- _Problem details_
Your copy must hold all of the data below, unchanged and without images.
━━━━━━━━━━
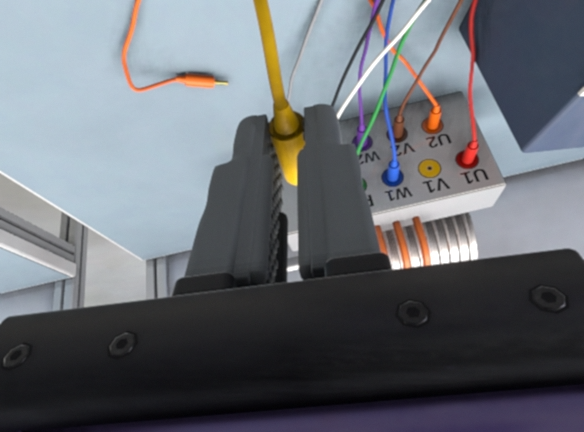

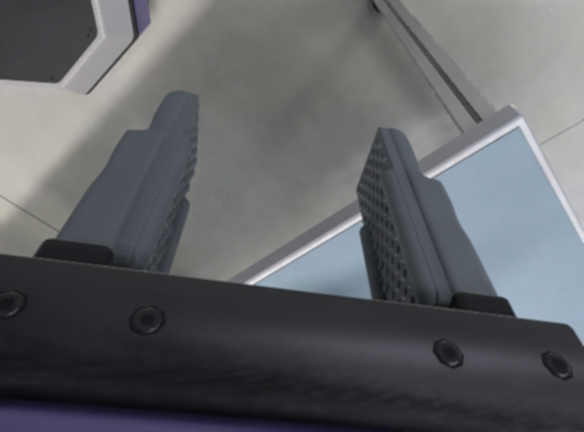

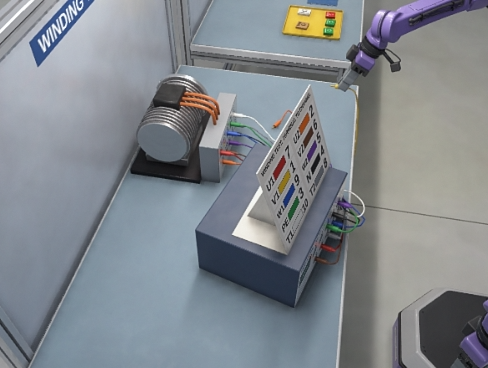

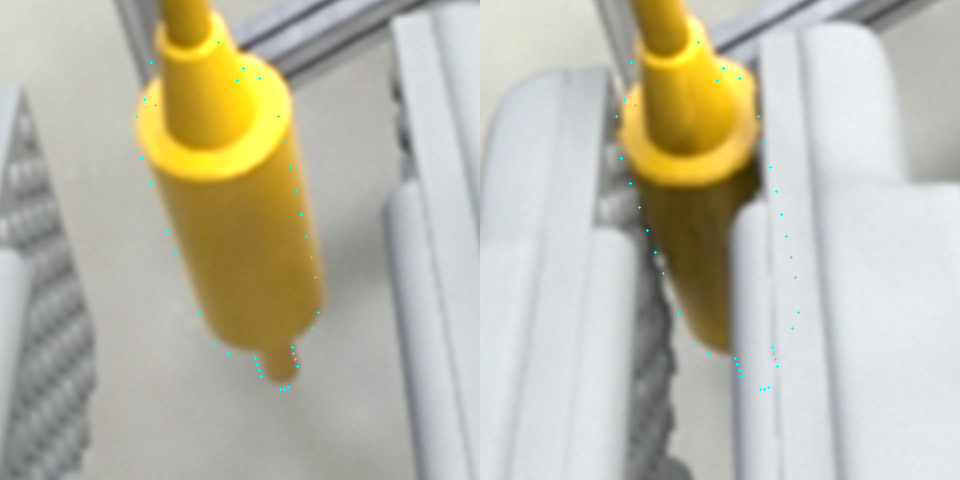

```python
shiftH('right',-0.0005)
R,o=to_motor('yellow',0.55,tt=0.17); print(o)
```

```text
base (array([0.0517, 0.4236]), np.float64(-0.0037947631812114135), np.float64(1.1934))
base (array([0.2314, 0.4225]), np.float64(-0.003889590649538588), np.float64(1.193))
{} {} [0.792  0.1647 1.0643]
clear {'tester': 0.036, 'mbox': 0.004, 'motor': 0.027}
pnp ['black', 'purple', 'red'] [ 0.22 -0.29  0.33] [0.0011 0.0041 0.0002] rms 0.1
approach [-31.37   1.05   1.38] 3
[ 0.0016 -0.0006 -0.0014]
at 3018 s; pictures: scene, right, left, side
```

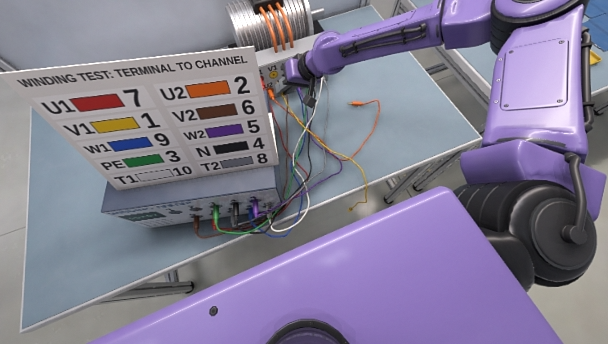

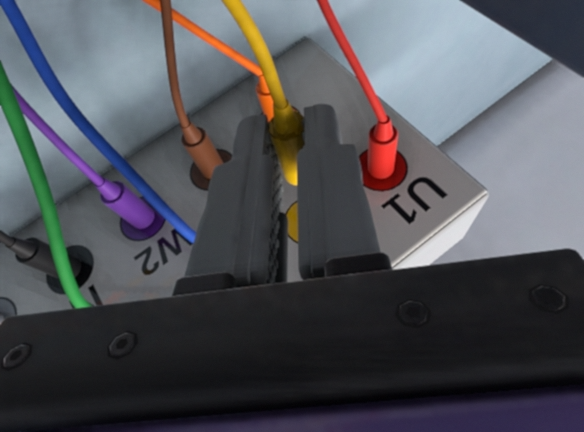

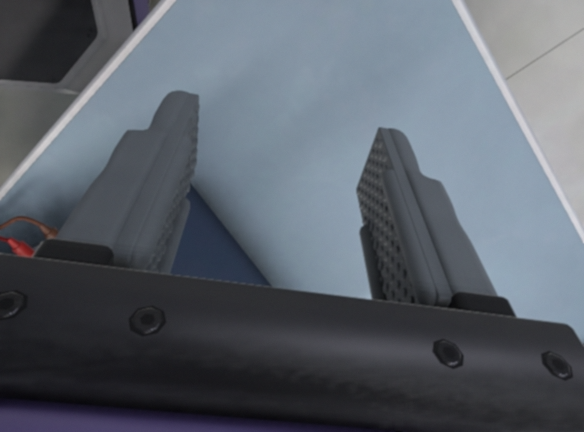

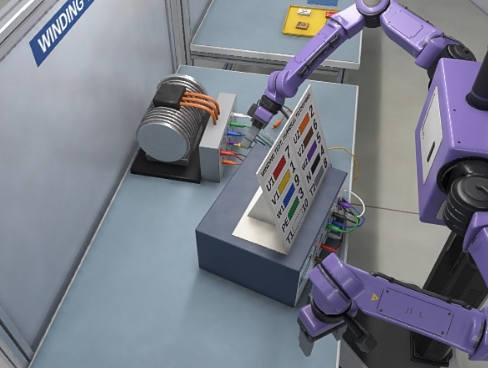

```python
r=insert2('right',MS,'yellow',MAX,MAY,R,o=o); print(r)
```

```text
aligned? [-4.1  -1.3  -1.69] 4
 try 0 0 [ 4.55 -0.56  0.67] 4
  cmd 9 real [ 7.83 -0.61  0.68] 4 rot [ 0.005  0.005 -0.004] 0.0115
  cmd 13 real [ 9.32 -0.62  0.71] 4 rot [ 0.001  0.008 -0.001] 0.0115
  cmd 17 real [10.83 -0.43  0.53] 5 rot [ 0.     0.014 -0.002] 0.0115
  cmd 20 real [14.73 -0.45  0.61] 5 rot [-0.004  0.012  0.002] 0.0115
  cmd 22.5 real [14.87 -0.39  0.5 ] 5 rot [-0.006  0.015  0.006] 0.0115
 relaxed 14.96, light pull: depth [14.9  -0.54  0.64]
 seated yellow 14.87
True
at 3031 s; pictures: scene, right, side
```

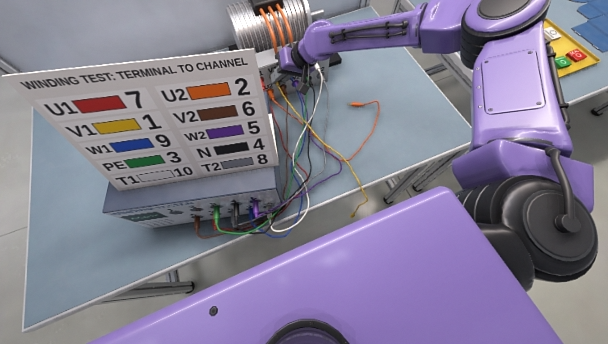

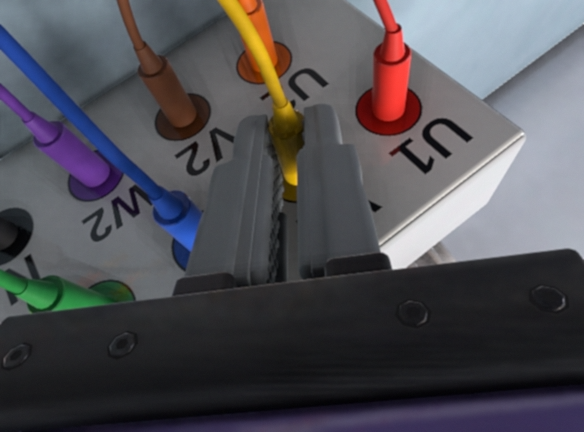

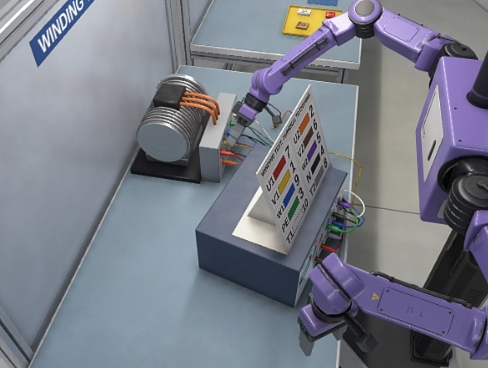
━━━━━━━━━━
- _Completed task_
```python
shiftH('right',-0.0005)
R,o=to_motor('yellow',0.55,tt=0.17); print(o)
```

```text
base (array([0.0517, 0.4236]), np.float64(-0.0037947631812114135), np.float64(1.1934))
base (array([0.2314, 0.4225]), np.float64(-0.003889590649538588), np.float64(1.193))
{} {} [0.792  0.1647 1.0643]
clear {'tester': 0.036, 'mbox': 0.004, 'motor': 0.027}
pnp ['black', 'purple', 'red'] [ 0.22 -0.29  0.33] [0.0011 0.0041 0.0002] rms 0.1
approach [-31.37   1.05   1.38] 3
[ 0.0016 -0.0006 -0.0014]
at 3018 s; pictures: scene, right, left, side
```





```python
r=insert2('right',MS,'yellow',MAX,MAY,R,o=o); print(r)
```

```text
aligned? [-4.1  -1.3  -1.69] 4
 try 0 0 [ 4.55 -0.56  0.67] 4
  cmd 9 real [ 7.83 -0.61  0.68] 4 rot [ 0.005  0.005 -0.004] 0.0115
  cmd 13 real [ 9.32 -0.62  0.71] 4 rot [ 0.001  0.008 -0.001] 0.0115
  cmd 17 real [10.83 -0.43  0.53] 5 rot [ 0.     0.014 -0.002] 0.0115
  cmd 20 real [14.73 -0.45  0.61] 5 rot [-0.004  0.012  0.002] 0.0115
  cmd 22.5 real [14.87 -0.39  0.5 ] 5 rot [-0.006  0.015  0.006] 0.0115
 relaxed 14.96, light pull: depth [14.9  -0.54  0.64]
 seated yellow 14.87
True
at 3031 s; pictures: scene, right, side
```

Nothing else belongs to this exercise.